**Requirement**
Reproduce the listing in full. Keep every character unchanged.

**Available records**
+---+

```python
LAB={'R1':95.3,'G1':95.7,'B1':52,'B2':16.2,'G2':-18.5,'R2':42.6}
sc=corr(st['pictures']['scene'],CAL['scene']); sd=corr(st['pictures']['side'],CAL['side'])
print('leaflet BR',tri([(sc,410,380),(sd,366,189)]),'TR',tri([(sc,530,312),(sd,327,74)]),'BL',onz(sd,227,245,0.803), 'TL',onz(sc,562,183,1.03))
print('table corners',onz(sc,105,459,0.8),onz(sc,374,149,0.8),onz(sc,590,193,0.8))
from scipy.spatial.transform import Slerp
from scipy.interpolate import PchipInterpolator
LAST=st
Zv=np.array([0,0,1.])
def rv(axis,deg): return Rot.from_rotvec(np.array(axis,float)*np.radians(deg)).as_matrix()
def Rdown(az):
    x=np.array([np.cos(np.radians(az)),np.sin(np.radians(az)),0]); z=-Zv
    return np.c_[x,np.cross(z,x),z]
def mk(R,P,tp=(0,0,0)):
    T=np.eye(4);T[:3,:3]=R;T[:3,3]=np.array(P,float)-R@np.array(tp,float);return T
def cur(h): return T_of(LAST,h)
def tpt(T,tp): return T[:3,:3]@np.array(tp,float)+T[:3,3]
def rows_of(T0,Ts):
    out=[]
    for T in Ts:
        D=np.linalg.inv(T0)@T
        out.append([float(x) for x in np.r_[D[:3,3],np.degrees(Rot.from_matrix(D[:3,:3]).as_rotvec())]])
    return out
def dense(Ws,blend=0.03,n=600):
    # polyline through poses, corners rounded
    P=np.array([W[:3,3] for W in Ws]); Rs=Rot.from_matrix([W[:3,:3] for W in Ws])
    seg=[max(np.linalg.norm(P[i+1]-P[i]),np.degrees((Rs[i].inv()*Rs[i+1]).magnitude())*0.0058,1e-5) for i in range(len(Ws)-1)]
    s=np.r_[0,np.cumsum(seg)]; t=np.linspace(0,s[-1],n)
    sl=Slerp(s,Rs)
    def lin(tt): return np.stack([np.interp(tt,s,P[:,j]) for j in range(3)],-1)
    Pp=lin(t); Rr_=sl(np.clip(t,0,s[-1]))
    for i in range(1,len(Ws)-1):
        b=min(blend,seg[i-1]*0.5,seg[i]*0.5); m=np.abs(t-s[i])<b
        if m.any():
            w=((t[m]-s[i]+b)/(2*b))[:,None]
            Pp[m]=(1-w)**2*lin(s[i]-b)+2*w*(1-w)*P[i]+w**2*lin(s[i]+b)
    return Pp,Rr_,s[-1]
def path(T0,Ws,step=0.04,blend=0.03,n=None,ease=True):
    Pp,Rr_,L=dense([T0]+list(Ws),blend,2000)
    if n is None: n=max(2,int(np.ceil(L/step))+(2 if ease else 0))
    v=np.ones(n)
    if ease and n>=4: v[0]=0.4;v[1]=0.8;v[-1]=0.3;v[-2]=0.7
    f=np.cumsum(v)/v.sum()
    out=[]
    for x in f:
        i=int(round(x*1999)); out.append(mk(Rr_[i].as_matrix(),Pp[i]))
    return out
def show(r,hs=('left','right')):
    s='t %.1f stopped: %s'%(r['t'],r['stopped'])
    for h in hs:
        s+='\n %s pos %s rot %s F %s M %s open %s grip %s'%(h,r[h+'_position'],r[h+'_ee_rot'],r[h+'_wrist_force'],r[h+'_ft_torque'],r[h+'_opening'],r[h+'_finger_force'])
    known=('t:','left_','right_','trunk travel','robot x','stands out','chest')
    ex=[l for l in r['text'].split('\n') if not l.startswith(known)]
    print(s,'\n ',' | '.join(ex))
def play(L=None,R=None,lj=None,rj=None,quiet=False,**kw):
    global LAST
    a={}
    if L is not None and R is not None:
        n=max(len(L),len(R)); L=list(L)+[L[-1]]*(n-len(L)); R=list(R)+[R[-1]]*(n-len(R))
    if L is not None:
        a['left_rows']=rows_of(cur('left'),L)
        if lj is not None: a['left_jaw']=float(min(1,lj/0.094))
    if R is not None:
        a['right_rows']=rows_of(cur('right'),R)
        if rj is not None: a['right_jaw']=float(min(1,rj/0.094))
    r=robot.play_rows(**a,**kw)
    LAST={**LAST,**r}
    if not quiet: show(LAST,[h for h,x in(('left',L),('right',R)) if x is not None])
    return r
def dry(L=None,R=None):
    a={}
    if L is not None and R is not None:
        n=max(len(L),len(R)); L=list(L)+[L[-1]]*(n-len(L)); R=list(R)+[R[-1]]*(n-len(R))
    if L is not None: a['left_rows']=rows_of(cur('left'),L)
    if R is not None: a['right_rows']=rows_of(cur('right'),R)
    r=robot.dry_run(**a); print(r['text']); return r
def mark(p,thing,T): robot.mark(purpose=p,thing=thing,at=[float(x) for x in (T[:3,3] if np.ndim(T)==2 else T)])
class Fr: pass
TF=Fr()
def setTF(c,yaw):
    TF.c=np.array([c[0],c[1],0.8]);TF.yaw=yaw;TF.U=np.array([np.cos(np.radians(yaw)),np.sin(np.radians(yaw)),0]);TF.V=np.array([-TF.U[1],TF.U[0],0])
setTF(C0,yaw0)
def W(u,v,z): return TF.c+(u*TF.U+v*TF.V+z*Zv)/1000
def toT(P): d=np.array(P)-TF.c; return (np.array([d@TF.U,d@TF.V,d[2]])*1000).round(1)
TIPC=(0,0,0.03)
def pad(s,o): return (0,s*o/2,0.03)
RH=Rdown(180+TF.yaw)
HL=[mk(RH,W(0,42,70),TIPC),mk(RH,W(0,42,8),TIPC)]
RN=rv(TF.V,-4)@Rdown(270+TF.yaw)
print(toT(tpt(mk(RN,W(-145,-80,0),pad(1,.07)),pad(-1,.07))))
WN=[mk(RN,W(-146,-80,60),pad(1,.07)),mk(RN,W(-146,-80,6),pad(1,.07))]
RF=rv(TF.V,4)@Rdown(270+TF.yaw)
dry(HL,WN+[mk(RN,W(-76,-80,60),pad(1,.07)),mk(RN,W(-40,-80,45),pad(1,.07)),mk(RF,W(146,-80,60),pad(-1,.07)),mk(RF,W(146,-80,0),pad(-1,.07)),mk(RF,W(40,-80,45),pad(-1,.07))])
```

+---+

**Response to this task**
```python
LAB={'R1':95.3,'G1':95.7,'B1':52,'B2':16.2,'G2':-18.5,'R2':42.6}
sc=corr(st['pictures']['scene'],CAL['scene']); sd=corr(st['pictures']['side'],CAL['side'])
print('leaflet BR',tri([(sc,410,380),(sd,366,189)]),'TR',tri([(sc,530,312),(sd,327,74)]),'BL',onz(sd,227,245,0.803), 'TL',onz(sc,562,183,1.03))
print('table corners',onz(sc,105,459,0.8),onz(sc,374,149,0.8),onz(sc,590,193,0.8))
from scipy.spatial.transform import Slerp
from scipy.interpolate import PchipInterpolator
LAST=st
Zv=np.array([0,0,1.])
def rv(axis,deg): return Rot.from_rotvec(np.array(axis,float)*np.radians(deg)).as_matrix()
def Rdown(az):
    x=np.array([np.cos(np.radians(az)),np.sin(np.radians(az)),0]); z=-Zv
    return np.c_[x,np.cross(z,x),z]
def mk(R,P,tp=(0,0,0)):
    T=np.eye(4);T[:3,:3]=R;T[:3,3]=np.array(P,float)-R@np.array(tp,float);return T
def cur(h): return T_of(LAST,h)
def tpt(T,tp): return T[:3,:3]@np.array(tp,float)+T[:3,3]
def rows_of(T0,Ts):
    out=[]
    for T in Ts:
        D=np.linalg.inv(T0)@T
        out.append([float(x) for x in np.r_[D[:3,3],np.degrees(Rot.from_matrix(D[:3,:3]).as_rotvec())]])
    return out
def dense(Ws,blend=0.03,n=600):
    # polyline through poses, corners rounded
    P=np.array([W[:3,3] for W in Ws]); Rs=Rot.from_matrix([W[:3,:3] for W in Ws])
    seg=[max(np.linalg.norm(P[i+1]-P[i]),np.degrees((Rs[i].inv()*Rs[i+1]).magnitude())*0.0058,1e-5) for i in range(len(Ws)-1)]
    s=np.r_[0,np.cumsum(seg)]; t=np.linspace(0,s[-1],n)
    sl=Slerp(s,Rs)
    def lin(tt): return np.stack([np.interp(tt,s,P[:,j]) for j in range(3)],-1)
    Pp=lin(t); Rr_=sl(np.clip(t,0,s[-1]))
    for i in range(1,len(Ws)-1):
        b=min(blend,seg[i-1]*0.5,seg[i]*0.5); m=np.abs(t-s[i])<b
        if m.any():
            w=((t[m]-s[i]+b)/(2*b))[:,None]
            Pp[m]=(1-w)**2*lin(s[i]-b)+2*w*(1-w)*P[i]+w**2*lin(s[i]+b)
    return Pp,Rr_,s[-1]
def path(T0,Ws,step=0.04,blend=0.03,n=None,ease=True):
    Pp,Rr_,L=dense([T0]+list(Ws),blend,2000)
    if n is None: n=max(2,int(np.ceil(L/step))+(2 if ease else 0))
    v=np.ones(n)
    if ease and n>=4: v[0]=0.4;v[1]=0.8;v[-1]=0.3;v[-2]=0.7
    f=np.cumsum(v)/v.sum()
    out=[]
    for x in f:
        i=int(round(x*1999)); out.append(mk(Rr_[i].as_matrix(),Pp[i]))
    return out
def show(r,hs=('left','right')):
    s='t %.1f stopped: %s'%(r['t'],r['stopped'])
    for h in hs:
        s+='\n %s pos %s rot %s F %s M %s open %s grip %s'%(h,r[h+'_position'],r[h+'_ee_rot'],r[h+'_wrist_force'],r[h+'_ft_torque'],r[h+'_opening'],r[h+'_finger_force'])
    known=('t:','left_','right_','trunk travel','robot x','stands out','chest')
    ex=[l for l in r['text'].split('\n') if not l.startswith(known)]
    print(s,'\n ',' | '.join(ex))
def play(L=None,R=None,lj=None,rj=None,quiet=False,**kw):
    global LAST
    a={}
    if L is not None and R is not None:
        n=max(len(L),len(R)); L=list(L)+[L[-1]]*(n-len(L)); R=list(R)+[R[-1]]*(n-len(R))
    if L is not None:
        a['left_rows']=rows_of(cur('left'),L)
        if lj is not None: a['left_jaw']=float(min(1,lj/0.094))
    if R is not None:
        a['right_rows']=rows_of(cur('right'),R)
        if rj is not None: a['right_jaw']=float(min(1,rj/0.094))
    r=robot.play_rows(**a,**kw)
    LAST={**LAST,**r}
    if not quiet: show(LAST,[h for h,x in(('left',L),('right',R)) if x is not None])
    return r
def dry(L=None,R=None):
    a={}
    if L is not None and R is not None:
        n=max(len(L),len(R)); L=list(L)+[L[-1]]*(n-len(L)); R=list(R)+[R[-1]]*(n-len(R))
    if L is not None: a['left_rows']=rows_of(cur('left'),L)
    if R is not None: a['right_rows']=rows_of(cur('right'),R)
    r=robot.dry_run(**a); print(r['text']); return r
def mark(p,thing,T): robot.mark(purpose=p,thing=thing,at=[float(x) for x in (T[:3,3] if np.ndim(T)==2 else T)])
class Fr: pass
TF=Fr()
def setTF(c,yaw):
    TF.c=np.array([c[0],c[1],0.8]);TF.yaw=yaw;TF.U=np.array([np.cos(np.radians(yaw)),np.sin(np.radians(yaw)),0]);TF.V=np.array([-TF.U[1],TF.U[0],0])
setTF(C0,yaw0)
def W(u,v,z): return TF.c+(u*TF.U+v*TF.V+z*Zv)/1000
def toT(P): d=np.array(P)-TF.c; return (np.array([d@TF.U,d@TF.V,d[2]])*1000).round(1)
TIPC=(0,0,0.03)
def pad(s,o): return (0,s*o/2,0.03)
RH=Rdown(180+TF.yaw)
HL=[mk(RH,W(0,42,70),TIPC),mk(RH,W(0,42,8),TIPC)]
RN=rv(TF.V,-4)@Rdown(270+TF.yaw)
print(toT(tpt(mk(RN,W(-145,-80,0),pad(1,.07)),pad(-1,.07))))
WN=[mk(RN,W(-146,-80,60),pad(1,.07)),mk(RN,W(-146,-80,6),pad(1,.07))]
RF=rv(TF.V,4)@Rdown(270+TF.yaw)
dry(HL,WN+[mk(RN,W(-76,-80,60),pad(1,.07)),mk(RN,W(-40,-80,45),pad(1,.07)),mk(RF,W(146,-80,60),pad(-1,.07)),mk(RF,W(146,-80,0),pad(-1,.07)),mk(RF,W(40,-80,45),pad(-1,.07))])
```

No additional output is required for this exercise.